Saturday 8 March 2014

Inspiring women

Mary by Anne Bellamy
Today is International Women's Day.  Reading posts on the internet about women who have inspired others set me thinking about those who have inspired me, challenged me and changed the way I think.  Here's a few - names removed to protect the heroines.

We'll start with the girls who sat near me in the chemistry labs at school, who did the same lessons, shared their thoughts and helped me grow to understand that our brains are equal.  This was the 1970s and sexism was in the water I drank.  I am grateful to them and my coed education for the beginnings of equality.  I still had to struggle against the latent background noise, some of which was more formational that I would now like to admit.

At college I encountered young women sharing in ministry, met a deaconess (women couldn't be deacons let alone priests or bishops then).  As I watched a fellow student leading morning prayer in the chapel the thought dawned on me if this young woman can take services in the college chapel, just like me, why can't women be fully ordained.  I woke up.

As a young Samaritan volunteer I met my first openly gay woman.  She was my mentor when I first started and we talked in between taking calls.  I began to understand that people do not choose their sexuality - I had known that for longer, but it became enfleshed for me in a real person's story.  She was in a committed relationship and she challenged the assumptions I had grown up with through who she was and her integrity.
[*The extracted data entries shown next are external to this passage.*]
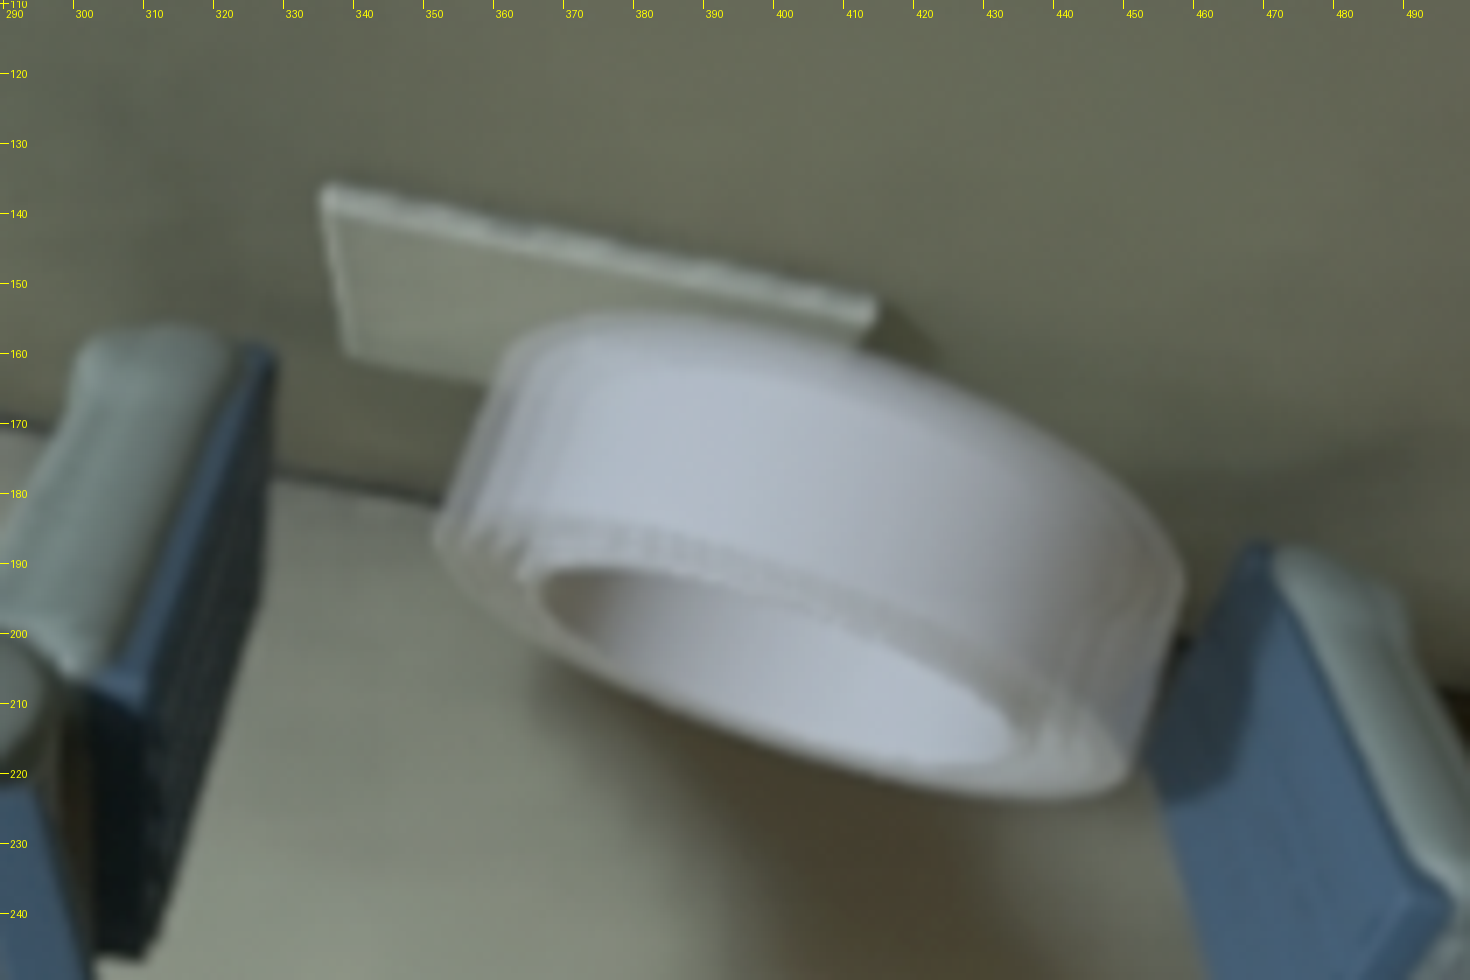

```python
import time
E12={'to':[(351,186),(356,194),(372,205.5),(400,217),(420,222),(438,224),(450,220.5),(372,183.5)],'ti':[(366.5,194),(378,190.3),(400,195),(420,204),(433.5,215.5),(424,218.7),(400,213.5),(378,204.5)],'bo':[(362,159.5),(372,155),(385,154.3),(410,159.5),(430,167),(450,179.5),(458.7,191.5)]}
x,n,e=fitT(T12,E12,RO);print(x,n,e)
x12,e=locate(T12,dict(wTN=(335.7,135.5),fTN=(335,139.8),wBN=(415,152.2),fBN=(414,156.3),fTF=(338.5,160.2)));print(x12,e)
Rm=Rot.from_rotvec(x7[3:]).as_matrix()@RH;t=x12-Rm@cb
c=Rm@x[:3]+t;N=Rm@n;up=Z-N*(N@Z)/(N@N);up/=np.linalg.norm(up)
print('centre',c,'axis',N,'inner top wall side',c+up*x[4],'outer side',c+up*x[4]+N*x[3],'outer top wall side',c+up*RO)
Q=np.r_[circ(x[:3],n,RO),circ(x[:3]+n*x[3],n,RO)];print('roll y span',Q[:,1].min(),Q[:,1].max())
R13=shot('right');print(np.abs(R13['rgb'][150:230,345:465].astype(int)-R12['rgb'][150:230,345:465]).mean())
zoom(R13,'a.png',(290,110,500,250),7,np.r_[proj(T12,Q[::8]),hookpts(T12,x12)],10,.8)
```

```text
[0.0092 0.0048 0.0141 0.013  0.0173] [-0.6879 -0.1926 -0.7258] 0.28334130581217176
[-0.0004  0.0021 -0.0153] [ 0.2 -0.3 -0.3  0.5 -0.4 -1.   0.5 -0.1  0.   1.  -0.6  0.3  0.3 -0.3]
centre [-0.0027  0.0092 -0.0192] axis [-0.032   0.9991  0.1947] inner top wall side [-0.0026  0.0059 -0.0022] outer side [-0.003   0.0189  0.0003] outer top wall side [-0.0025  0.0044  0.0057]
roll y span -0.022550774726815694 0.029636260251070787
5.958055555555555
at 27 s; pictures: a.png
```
Then there are those who have shown me that I can be loved, whose friendship has been and continues to be a source of joy.

Over the last 15 years I have encountered more women working in the church.  It has been a growing number.  Some have been colleagues, one an archdeacon.  The nonsense of discrimination has grown louder for me.

Along the way I have probably contributed to the damage of some for which I can only apologise.  I don't know how many I have passed by on the other side and not been able to help or just not seen.  I think I have done my bit to help the church move forward and encourage some in their ministry.  And I hope I have helped my own sons grow to treat women with respect as they should treat everyone, to just not know the place I started from.  When they and their friends look on in wide eyed amazement when they hear what things were like I realise how far we have come and smile.  There is still much to do and a long way to go for many throughout the world, but we have travelled an incredible journey in a short space of time.